The Media Manipulation Machine was busy doing its dirty work this past week... but before I get on with my rant about what I fervently HOPE is "Peak Victimization" I want to point out this fantastic treatise from a self described "workers bee" at one of the Federal Reserve Banks.

Now, assuming you read that link... the writer makes a couple of fallacious assumptions, but not that Macro economics is hard.... it IS hard, he has that one correct... his first f***ed up assumption is that we need a Federal Reserve in the first place! Macro economics IS hard, and a couple of young, penniless PhD's (or even an army of them) working at the Fed is not a better alternative to the free market's million's of participants, each making rational decisions with his or her own money. As somebody recently pointed out with respect to this article and the economics "profession" general... Economics is not a hard science!! In economics, 2 + 2 does not equal four necessarily, although it certainly could.... but it does not have to. I assert that self-educated, professional Wall Street traders that made a lot of money taking risks with their capital and using their noodle everyday are a much better research vehicle than these "worker bees" at the Fed.

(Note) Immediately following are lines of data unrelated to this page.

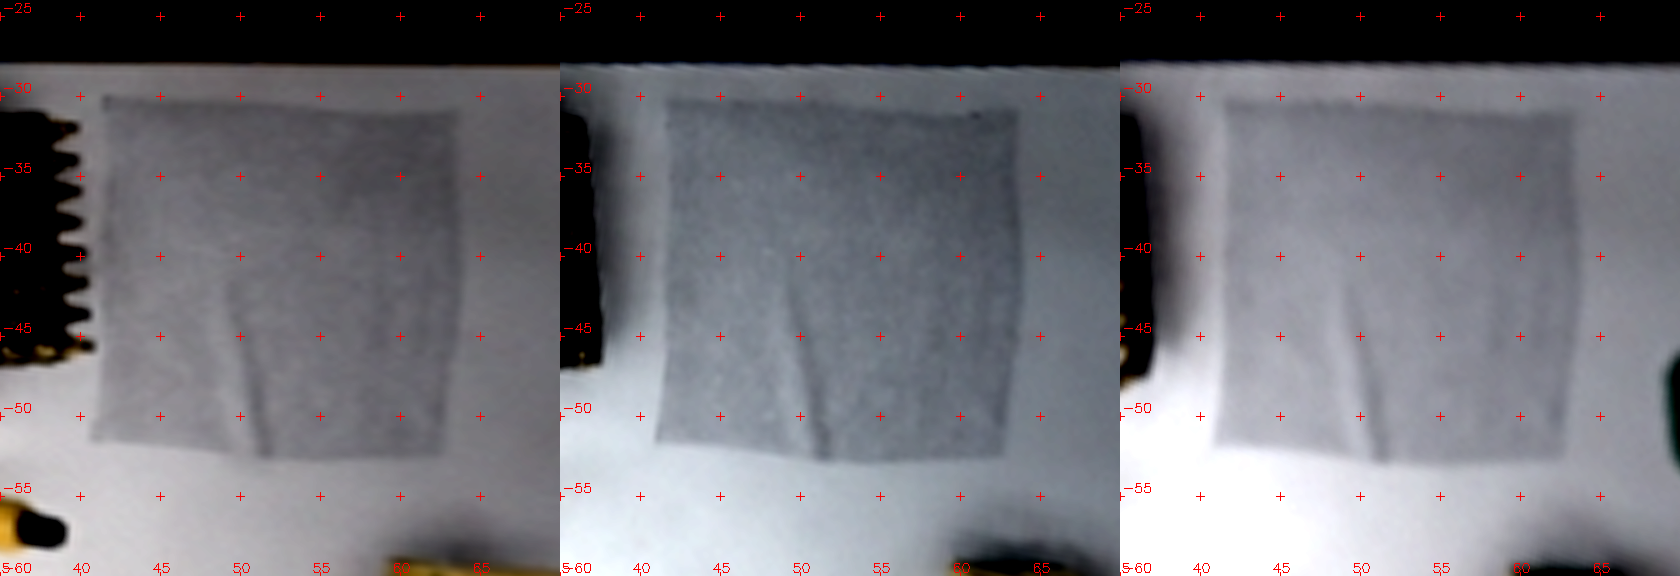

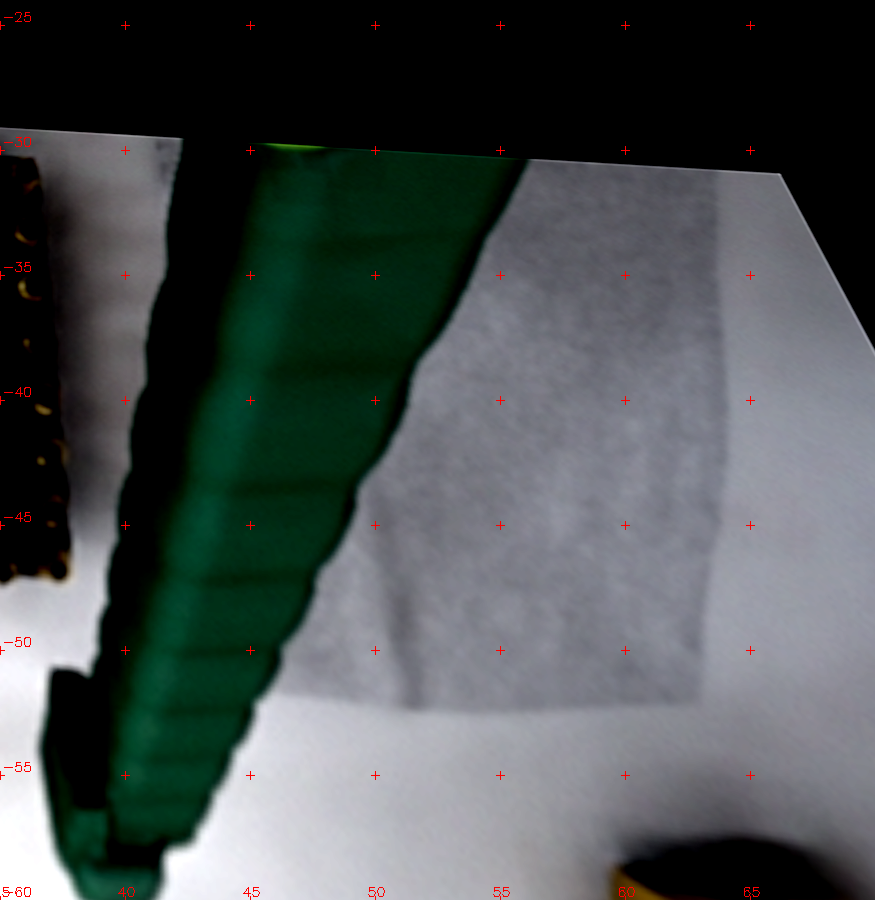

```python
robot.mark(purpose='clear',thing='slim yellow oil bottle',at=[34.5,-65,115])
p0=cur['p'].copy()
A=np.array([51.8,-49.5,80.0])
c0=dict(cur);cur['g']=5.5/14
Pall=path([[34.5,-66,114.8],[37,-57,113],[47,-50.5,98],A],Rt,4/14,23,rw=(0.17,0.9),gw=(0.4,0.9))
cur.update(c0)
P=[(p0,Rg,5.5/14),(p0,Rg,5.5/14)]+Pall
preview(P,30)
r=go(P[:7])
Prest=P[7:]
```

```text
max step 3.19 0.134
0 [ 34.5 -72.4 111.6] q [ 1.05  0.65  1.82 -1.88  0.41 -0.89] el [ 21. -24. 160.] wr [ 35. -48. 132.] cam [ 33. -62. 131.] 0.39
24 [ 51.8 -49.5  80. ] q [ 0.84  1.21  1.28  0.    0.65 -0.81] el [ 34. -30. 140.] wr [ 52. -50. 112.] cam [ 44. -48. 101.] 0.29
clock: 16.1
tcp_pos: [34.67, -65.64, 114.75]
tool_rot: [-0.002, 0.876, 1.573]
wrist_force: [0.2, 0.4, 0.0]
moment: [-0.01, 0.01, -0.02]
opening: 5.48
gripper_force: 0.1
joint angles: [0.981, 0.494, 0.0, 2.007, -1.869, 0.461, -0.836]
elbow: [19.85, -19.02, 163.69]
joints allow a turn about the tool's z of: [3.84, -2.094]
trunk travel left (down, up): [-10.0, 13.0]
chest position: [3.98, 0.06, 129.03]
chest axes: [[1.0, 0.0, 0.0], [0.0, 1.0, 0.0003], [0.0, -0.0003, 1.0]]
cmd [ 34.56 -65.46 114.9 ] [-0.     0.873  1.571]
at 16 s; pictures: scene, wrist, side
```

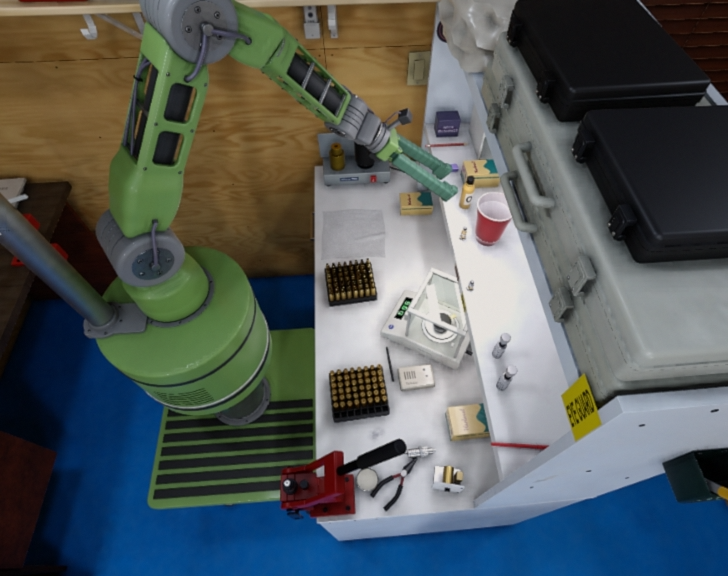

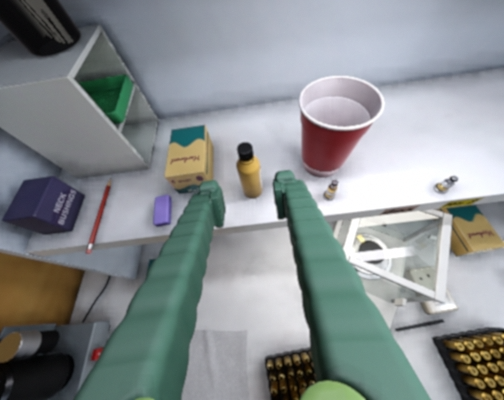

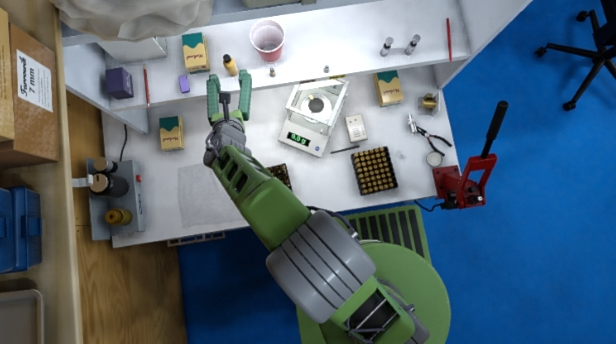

Worse, if you read this elitist B.S., the writer pretty much tells us that we shouldn't worry our slow and little minds about the subject.... after all, only input from PhD's in economics is required and worth listening to. These are the very folks that create these problems and then request greater resources to FIX the problems they have created... thereby creating more and greater problems... this is exactly how the U.S. got to the point where its government runs a deficit equal to 10% of GDP per year.

Neither I, nor any of the other professional investors/traders that blog only for fun and to vent ever said that any of this WAS easy. We merely saw the housing and banking disaster long before you, Greenspan, Bernake, Treas. Sec. Paulson, et al... Read my Blog, Mr. Athreya! If a self-educated average Joe like (and many other economic bloggers) me called: Fannie Mae, Freddie Mac, Lehman, Bear Stearns, Housing, Banking, and the CMO market's well in advance... why, exactly, didn't you and the rest of your credential stamped weenies? Could it be that our experience is of greater use than your "training"? Maybe this is like swimming.... you simply have to get wet before you can call yourself educated?

Nothing sharpens and focuses the mind like having your own skin in the game. We don't need the Federal Reserve whatsoever. Nor do we need Bloggers to set interest rates... let the Free Market make these decisions.

----------------------------------------------------

OK. Peak Victimization.



Oh.......... My............... G-d.................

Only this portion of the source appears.